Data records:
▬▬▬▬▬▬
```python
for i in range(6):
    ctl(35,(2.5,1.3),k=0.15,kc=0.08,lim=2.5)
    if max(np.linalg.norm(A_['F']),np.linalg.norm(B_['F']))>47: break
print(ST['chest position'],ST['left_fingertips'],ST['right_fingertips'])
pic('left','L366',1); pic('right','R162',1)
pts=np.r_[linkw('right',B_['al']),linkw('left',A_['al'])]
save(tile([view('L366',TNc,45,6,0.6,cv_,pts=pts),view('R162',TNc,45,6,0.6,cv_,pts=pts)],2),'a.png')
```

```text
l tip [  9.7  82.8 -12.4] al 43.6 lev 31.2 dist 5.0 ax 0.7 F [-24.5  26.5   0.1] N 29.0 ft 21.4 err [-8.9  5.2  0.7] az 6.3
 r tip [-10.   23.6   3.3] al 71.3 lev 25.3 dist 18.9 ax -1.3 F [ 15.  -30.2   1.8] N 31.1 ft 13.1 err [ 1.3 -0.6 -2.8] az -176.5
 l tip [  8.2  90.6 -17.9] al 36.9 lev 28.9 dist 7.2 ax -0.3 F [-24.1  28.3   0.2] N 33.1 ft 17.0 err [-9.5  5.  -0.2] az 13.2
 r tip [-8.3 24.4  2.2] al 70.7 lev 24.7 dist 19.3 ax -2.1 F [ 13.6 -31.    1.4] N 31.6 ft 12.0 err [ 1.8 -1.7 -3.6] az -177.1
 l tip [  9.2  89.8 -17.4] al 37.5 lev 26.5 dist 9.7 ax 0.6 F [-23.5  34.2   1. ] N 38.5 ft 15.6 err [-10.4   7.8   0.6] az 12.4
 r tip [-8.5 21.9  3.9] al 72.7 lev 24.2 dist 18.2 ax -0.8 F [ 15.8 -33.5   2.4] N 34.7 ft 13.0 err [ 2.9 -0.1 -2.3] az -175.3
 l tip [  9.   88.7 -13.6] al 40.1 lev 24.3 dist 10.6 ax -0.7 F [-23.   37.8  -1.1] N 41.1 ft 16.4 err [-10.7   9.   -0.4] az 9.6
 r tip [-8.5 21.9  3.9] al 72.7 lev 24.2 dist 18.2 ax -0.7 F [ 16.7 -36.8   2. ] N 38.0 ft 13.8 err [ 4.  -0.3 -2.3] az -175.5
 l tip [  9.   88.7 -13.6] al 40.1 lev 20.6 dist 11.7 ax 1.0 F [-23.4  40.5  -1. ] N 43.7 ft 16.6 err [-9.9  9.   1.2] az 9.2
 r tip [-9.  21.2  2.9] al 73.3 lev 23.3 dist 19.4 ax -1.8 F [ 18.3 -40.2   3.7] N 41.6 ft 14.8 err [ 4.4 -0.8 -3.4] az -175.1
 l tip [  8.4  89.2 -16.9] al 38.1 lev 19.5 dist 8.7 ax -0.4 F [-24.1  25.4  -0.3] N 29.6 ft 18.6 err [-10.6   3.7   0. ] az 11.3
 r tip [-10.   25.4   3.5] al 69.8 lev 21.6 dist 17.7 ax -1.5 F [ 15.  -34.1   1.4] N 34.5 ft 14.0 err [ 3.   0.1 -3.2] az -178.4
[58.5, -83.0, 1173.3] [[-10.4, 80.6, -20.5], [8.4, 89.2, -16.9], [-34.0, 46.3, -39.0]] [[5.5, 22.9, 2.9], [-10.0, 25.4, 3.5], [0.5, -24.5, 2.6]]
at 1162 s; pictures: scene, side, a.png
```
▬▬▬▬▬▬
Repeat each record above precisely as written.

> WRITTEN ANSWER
```python
for i in range(6):
    ctl(35,(2.5,1.3),k=0.15,kc=0.08,lim=2.5)
    if max(np.linalg.norm(A_['F']),np.linalg.norm(B_['F']))>47: break
print(ST['chest position'],ST['left_fingertips'],ST['right_fingertips'])
pic('left','L366',1); pic('right','R162',1)
pts=np.r_[linkw('right',B_['al']),linkw('left',A_['al'])]
save(tile([view('L366',TNc,45,6,0.6,cv_,pts=pts),view('R162',TNc,45,6,0.6,cv_,pts=pts)],2),'a.png')
```

```text
l tip [  9.7  82.8 -12.4] al 43.6 lev 31.2 dist 5.0 ax 0.7 F [-24.5  26.5   0.1] N 29.0 ft 21.4 err [-8.9  5.2  0.7] az 6.3
 r tip [-10.   23.6   3.3] al 71.3 lev 25.3 dist 18.9 ax -1.3 F [ 15.  -30.2   1.8] N 31.1 ft 13.1 err [ 1.3 -0.6 -2.8] az -176.5
 l tip [  8.2  90.6 -17.9] al 36.9 lev 28.9 dist 7.2 ax -0.3 F [-24.1  28.3   0.2] N 33.1 ft 17.0 err [-9.5  5.  -0.2] az 13.2
 r tip [-8.3 24.4  2.2] al 70.7 lev 24.7 dist 19.3 ax -2.1 F [ 13.6 -31.    1.4] N 31.6 ft 12.0 err [ 1.8 -1.7 -3.6] az -177.1
 l tip [  9.2  89.8 -17.4] al 37.5 lev 26.5 dist 9.7 ax 0.6 F [-23.5  34.2   1. ] N 38.5 ft 15.6 err [-10.4   7.8   0.6] az 12.4
 r tip [-8.5 21.9  3.9] al 72.7 lev 24.2 dist 18.2 ax -0.8 F [ 15.8 -33.5   2.4] N 34.7 ft 13.0 err [ 2.9 -0.1 -2.3] az -175.3
 l tip [  9.   88.7 -13.6] al 40.1 lev 24.3 dist 10.6 ax -0.7 F [-23.   37.8  -1.1] N 41.1 ft 16.4 err [-10.7   9.   -0.4] az 9.6
 r tip [-8.5 21.9  3.9] al 72.7 lev 24.2 dist 18.2 ax -0.7 F [ 16.7 -36.8   2. ] N 38.0 ft 13.8 err [ 4.  -0.3 -2.3] az -175.5
 l tip [  9.   88.7 -13.6] al 40.1 lev 20.6 dist 11.7 ax 1.0 F [-23.4  40.5  -1. ] N 43.7 ft 16.6 err [-9.9  9.   1.2] az 9.2
 r tip [-9.  21.2  2.9] al 73.3 lev 23.3 dist 19.4 ax -1.8 F [ 18.3 -40.2   3.7] N 41.6 ft 14.8 err [ 4.4 -0.8 -3.4] az -175.1
 l tip [  8.4  89.2 -16.9] al 38.1 lev 19.5 dist 8.7 ax -0.4 F [-24.1  25.4  -0.3] N 29.6 ft 18.6 err [-10.6   3.7   0. ] az 11.3
 r tip [-10.   25.4   3.5] al 69.8 lev 21.6 dist 17.7 ax -1.5 F [ 15.  -34.1   1.4] N 34.5 ft 14.0 err [ 3.   0.1 -3.2] az -178.4
[58.5, -83.0, 1173.3] [[-10.4, 80.6, -20.5], [8.4, 89.2, -16.9], [-34.0, 46.3, -39.0]] [[5.5, 22.9, 2.9], [-10.0, 25.4, 3.5], [0.5, -24.5, 2.6]]
at 1162 s; pictures: scene, side, a.png
```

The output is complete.